Overheating is one of the most dangerous issues for hardware, fortunately it's also one of the easier ones for users to reduce or prevent entirely. Between the small moving parts and electrical currents running through everything, the inside of your computer can become very hot, and this can damage everything inside. A good first step is to monitor your PC's temperature. If it feels hot to the touch (not just warm) or the temperature increases significantly over time, you may need to intervene. All computers have small fans to help get rid of the heat that builds up inside the case, in a computer that's overheating, these may be broken or just not powerful enough. You can replace these fans (called heat sinks) yourself, or hire a professional.
You can also cut down on overheating issues by never pushing your machine past its published capabilities (overclocking) and ensuring that the vents are not blocked by anything. Another easy problem for users to resolve might surprise you: dust bunnies. Just as dust finds its way into the strangest places in your car, it also winds up inside your computer case where it can accumulate. While most of the time this is harmless, large piles of dust can get in the way of moving parts or block the vents for the heat sinks. The best solution is to periodically open up the case of your computer and use "canned air" to blow away the dust inside.

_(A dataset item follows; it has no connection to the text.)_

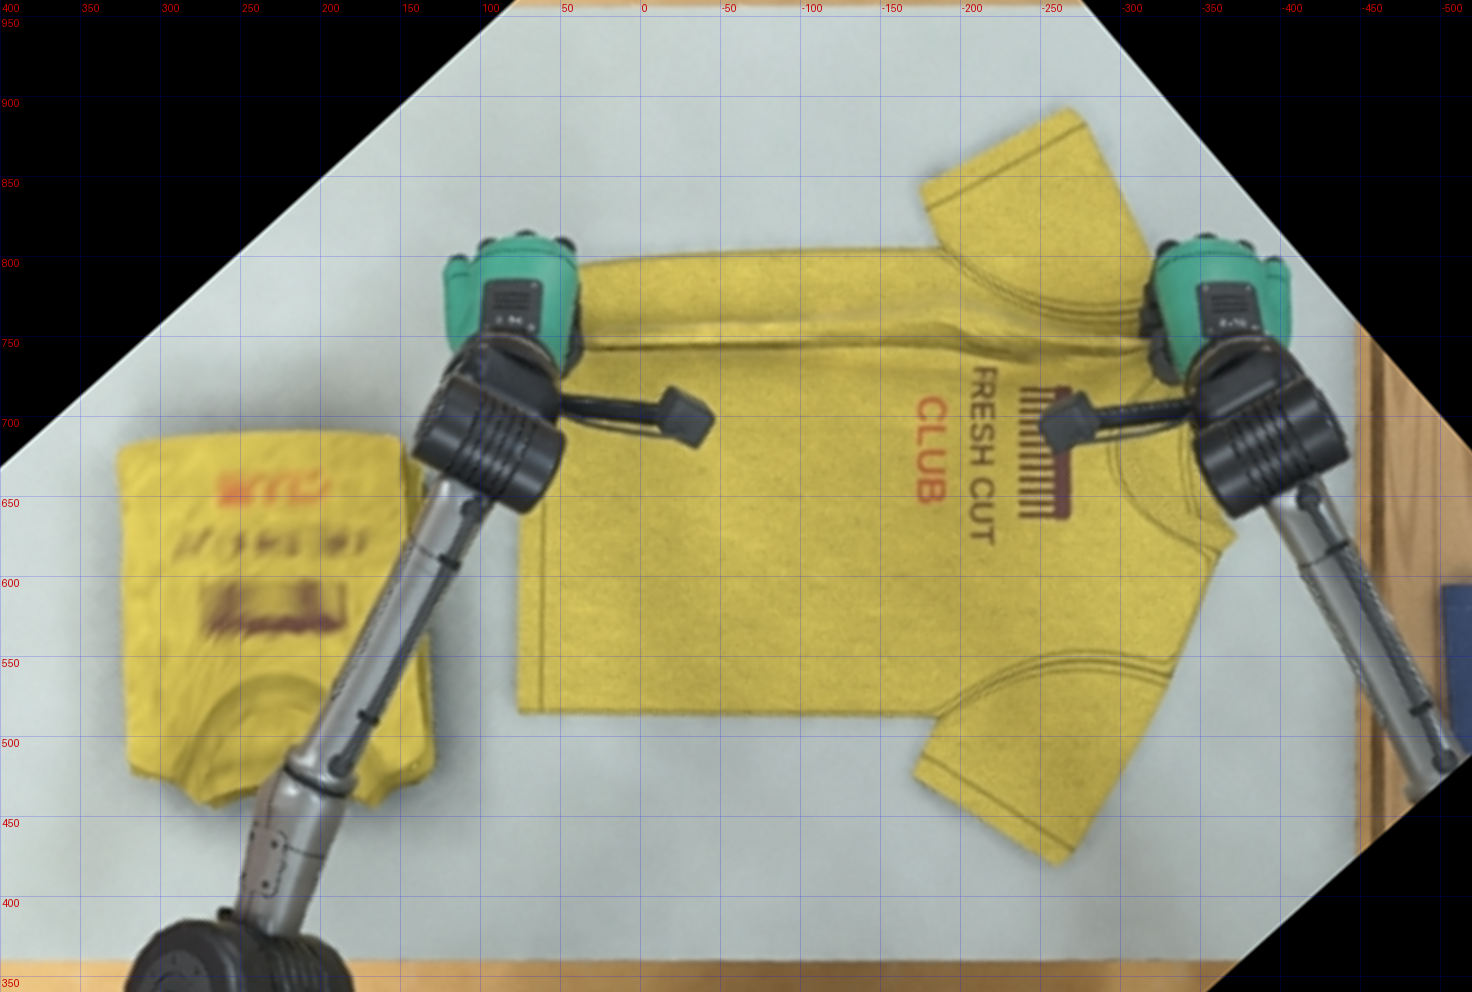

Remember, make sure that the computer is turned off and unplugged from the socket before you begin to open it to prevent damage to the hardware and yourself. While keyboards and mice are fairly inexpensive components, it's still wise not to waste money replacing them when you could just as easily keep them in working order for much longer. Keyboards are most frequently damaged when food and other bits of debris get stuck under the keys. To reduce the risk don't eat at your desk, or put your keyboard out of reach when you do. Standard mice, with a ball built into the bottom to track movement, should be used on a clean surface such as a mouse pad. You should clean this off periodically and keep it away from food just as you would a keyboard.
In the event that liquid spills on either item, unplug it immediately and allow it to dry out fully before testing if it is still working (this will reduce the risk of a short). One of the best ways to protect the components of your system involves a little bit of an investment, but it literally can mean life or death for your hardware. Instead of plugging directly into a wall socket or normal power strip, you can use a surge protector or a universal power supply to protect your components from outages and spikes. These two issues cause a stupendous amount of hardware failure and data loss every year. It's vital to purchase a universal power supply that has enough capacity to run your entire system in order to get the full benefit. It may be wise to consult with a professional about your power needs if you choose that product.
A surge protector will not provide the same protection against data loss if there is a power outage, but is less expensive and provides needed protection for your hardware from power spikes.